BRASIL (BDCi News) –  A pequena comuna italiana de Piemonte, Bra, famosa região de vinhos, trufas brancas, queijos e carne de vaca, tornou-se o berço do movimento Slow Food. Fundado por Carlo Petrini, em 1986, o movimento tem como princípio básico o direito ao prazer da alimentação, utilizando produtos artesanais de qualidade especial, produzidos de forma que se respeite tanto o meio ambiente quanto as pessoas responsáveis pela produção. Três anos após sua fundação, o Slow Food transformou-senuma associação internacional sem fins lucrativos e atualmente conta com mais de 100.000 membros e tem escritórios na Itália, Alemanha, Suíça, Estados Unidos, França, Japão e Reino Unido, além de apoiadores em 150 países.

O cenário da Itália na metade dos anos 80 abrigava uma febre consumista tamanha que estava se perdendo o contato com a terra, as tradições e as próprias receitas. Assim, inicialmente, o foco do movimento era uma reação à homogeneização do fast-food. Hoje, a filosofia do Slow Food ultrapassa questões de diferenças culturais e ensina que a gastronomia não é apenas o aspecto espetacular da comida.

O caracol é o símbolo do Slow Food pois ele se movimenta lentamente e vai comendo calmamente durante o seu ciclo de vida.

A filosofia segue três preceitos: o bom, o limpo e o justo. O “bom” remete ao sabor e aroma, resultantes do trabalho de produtores que optam por matérias-primas e métodos de produção que permitem aos cozinheiros prepararem alimentos ótimos. O “limpo” é o respeito à resiliência do meio ambiente, da qual não se deve extrair mais do que ela pode oferecer. Toda cadeia – desde a produção até o consumo – deve respeitar os ecossistemas e a biodiversidade, defendendo a saúde do consumidor e do produtor.Já o “justo” refere-se à justiça social e éticana qual condições de trabalho respeitem o ser humano e seus direitos e que os produtores sejam remunerados adequadamente pelo seu trabalho.
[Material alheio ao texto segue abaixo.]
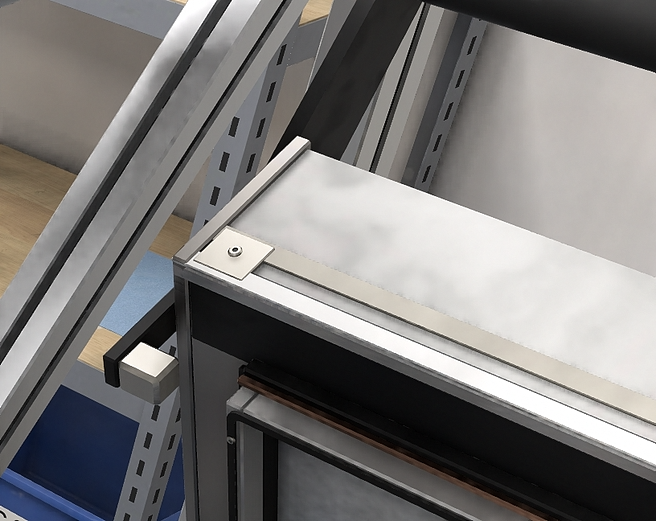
Além disso, o “justo” remete a uma economia global equilibrada, à prática da compaixão e solidariedade, bem como ao respeito pela diversidade cultural e pelas tradições.
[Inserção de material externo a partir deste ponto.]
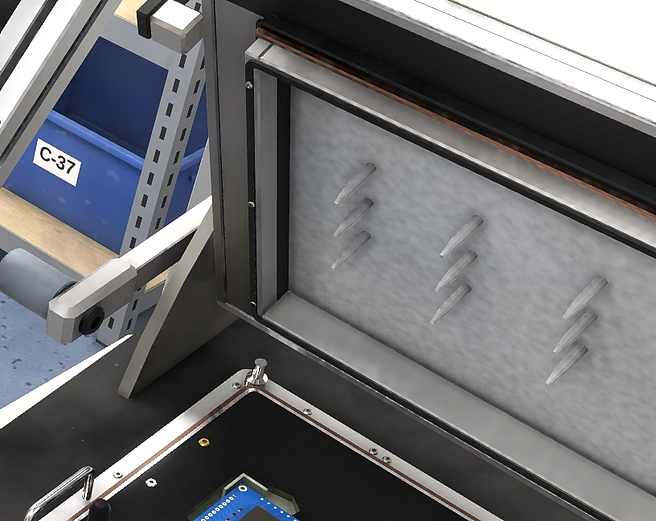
Sustentado pelos preceitos do alimento bom, limpo e justo, o Slow Food vem ganhando cada vez mais espaço no mundo e contribuindo para a redução da obesidade

O movimento segue também o preceito da ecogastronomia, reconhecendo as fortes conexões entre o prato e o planeta; união entre ética e prazer. Esse conceito é uma atitude capaz de combinar o respeito e interesse na cultura ecogastronômica com apoio daqueles que lutam para defender os alimentos e a biodiversidade agrícola no mundo todo. Comprometido em salvaguardar alimentos, matéria-prima e métodos tradicionais de cultivo e transformação dos alimentos, o Slow Food também se apoia em um novo modelo de agricultura, que é menos intensivo e mais saudável e sustentável, com base no conhecimento das comunidades locais. Este é o único tipo de agricultura capaz de oferecer formas de desenvolvimento para as regiões mais pobres do planeta.

Slow Food no Brasil

            O movimento chegou ao Brasil pouco depois de 2000. Mas o país, que ostenta um verdadeiro patrimônio de inigualável biodiversidade agrícola, gastronômica e cultural, ainda apresenta o movimento descentralizado e locais com maior ou menor atividade. No geral, a filosofia do “comer devagar”, em tradução livre, está mais concentrada nas regiões Sudeste, Sul e Centro-Oeste, em especial em cidades como Brasília, São Paulo, Rio de Janeiro e Santa Catarina. No entanto, há ainda um crescente envolvimento das outras duas regiões do país.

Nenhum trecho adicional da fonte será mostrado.